Of course, in this scenario, I believe that NHibernate will load the properties for the Post, (but not collections unless you've specified an eager fetch mode), and that makes sense (frankly, I don't understand why EF would not load the entity). What if the setter for your Title property does something important, like check it against the existing title, validate the title's length, check your credentials, or update another property? Simply sending an UPDATE to the database isn't sufficient.


It's possible to only update changed properties by setting dynamic-update in the mapping. However, as far as I know, it is not possible (without reverting to SQL) to perform an update without retrieving the object from the database at some point.

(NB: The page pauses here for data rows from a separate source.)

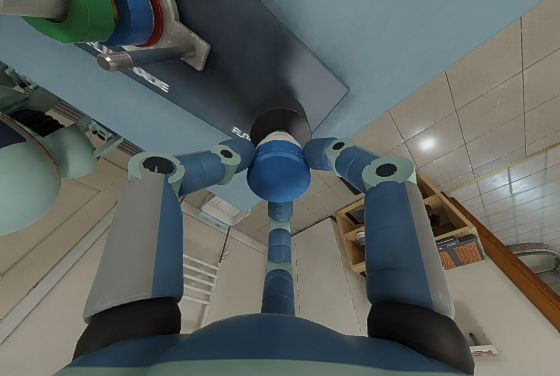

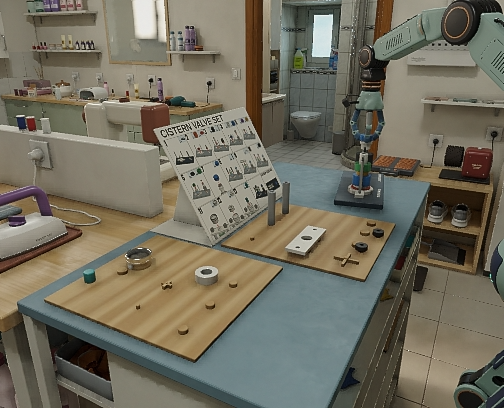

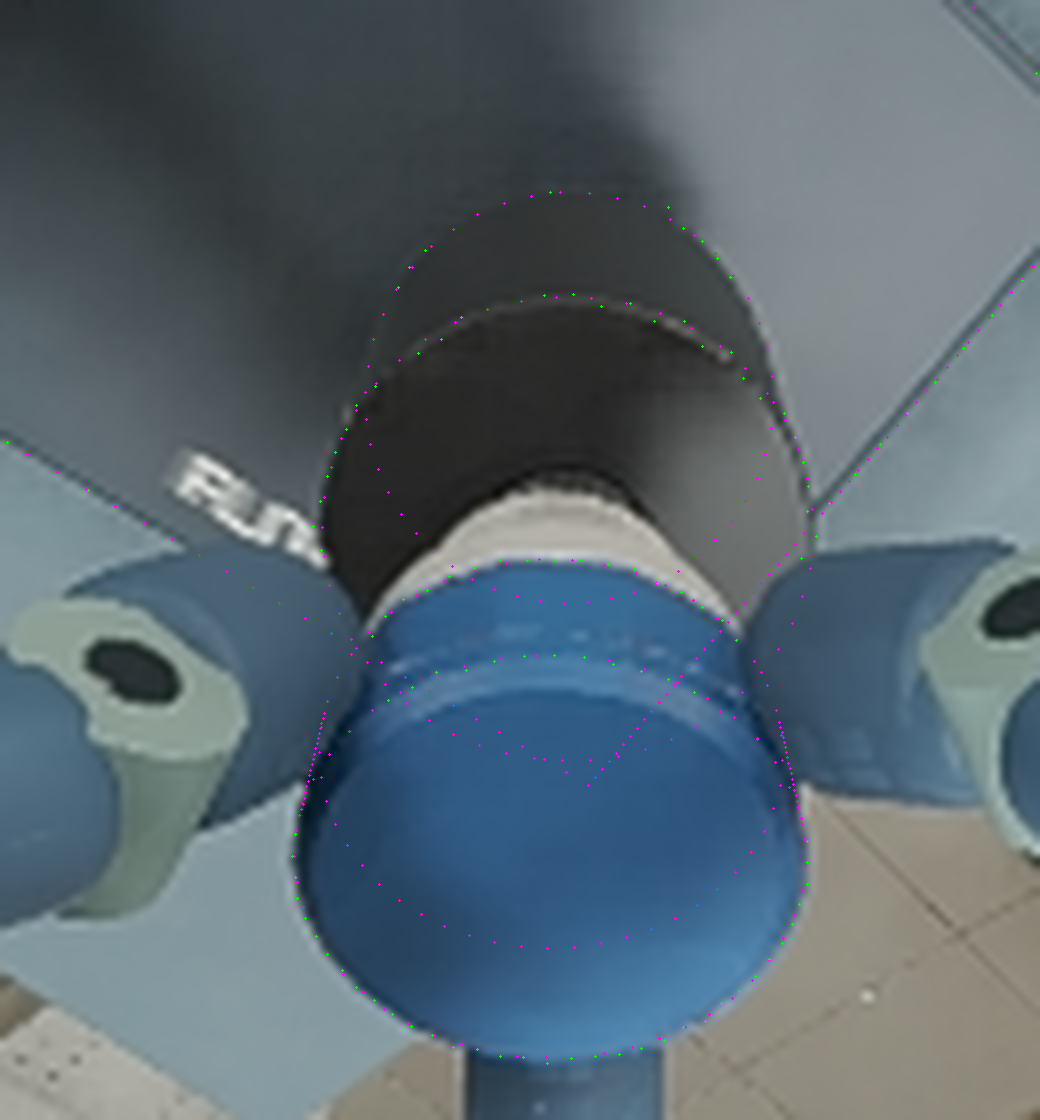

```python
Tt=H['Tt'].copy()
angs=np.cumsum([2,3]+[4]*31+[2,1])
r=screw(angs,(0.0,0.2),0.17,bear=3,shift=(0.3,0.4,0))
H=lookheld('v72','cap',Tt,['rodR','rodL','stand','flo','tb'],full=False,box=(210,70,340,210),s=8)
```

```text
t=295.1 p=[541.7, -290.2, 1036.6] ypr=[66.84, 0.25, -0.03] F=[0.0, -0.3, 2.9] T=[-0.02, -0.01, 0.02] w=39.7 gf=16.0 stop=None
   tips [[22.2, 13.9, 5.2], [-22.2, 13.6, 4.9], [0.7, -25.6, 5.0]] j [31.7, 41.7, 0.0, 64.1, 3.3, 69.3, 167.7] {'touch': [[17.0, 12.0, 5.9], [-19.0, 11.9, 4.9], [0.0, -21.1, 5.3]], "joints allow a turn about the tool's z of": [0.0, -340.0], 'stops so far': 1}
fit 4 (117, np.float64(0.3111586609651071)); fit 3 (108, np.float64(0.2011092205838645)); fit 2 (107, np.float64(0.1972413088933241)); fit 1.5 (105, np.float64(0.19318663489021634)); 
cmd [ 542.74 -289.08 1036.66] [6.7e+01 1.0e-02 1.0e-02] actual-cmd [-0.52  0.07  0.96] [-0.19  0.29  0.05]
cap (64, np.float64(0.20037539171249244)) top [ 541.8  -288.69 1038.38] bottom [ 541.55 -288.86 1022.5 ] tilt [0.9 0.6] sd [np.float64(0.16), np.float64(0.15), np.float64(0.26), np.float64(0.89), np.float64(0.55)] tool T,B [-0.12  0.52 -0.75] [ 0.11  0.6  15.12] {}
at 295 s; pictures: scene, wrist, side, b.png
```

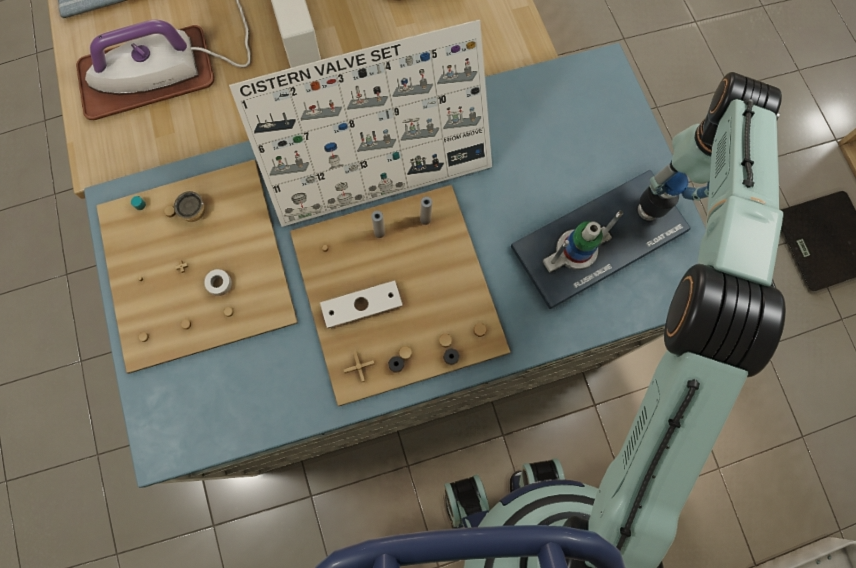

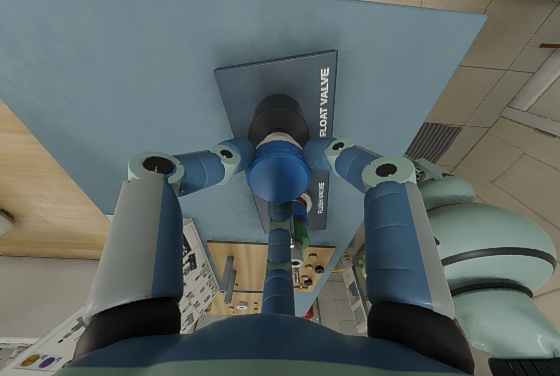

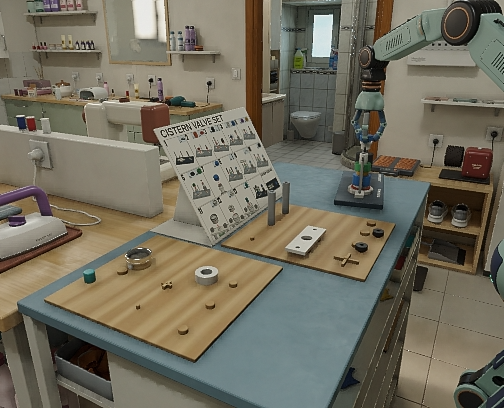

Use the Merge method. You have to create a new instance variable to accept the attached entity = nhibernate will not do anything else with your detached instance.

        var post = new Post(){ Id = 2 };
        post.Title = "New Title After Update";
        // Must create a new instance to hold final attached entity
        var attachedPost = session.Merge(post);
        session.Update(attachedPost);
        session.Flush();
        // Use attachedPost after this if still needed as in session entity

That covers the "attach" functionality you are looking for, but I don't see how you are going to be able to only update the one property. if the object instance has not been populated from the database, the properties will be different. Dynamic mapping will not solve this - NHibernate sees the properties as "updated" to a bunch of nulls, empty strings.

Gotta say, you are creating a new instance but what you are actually doing is updating an existing instance. You are working directly with IDs not objects. And you are setting a single property and now have an instance potentially hanging around and doing more things but it has not enforced any invariants and may in fact bear no resemblence to the real deal other than the id property...

It all feels pretty anti-object oriented to me personally.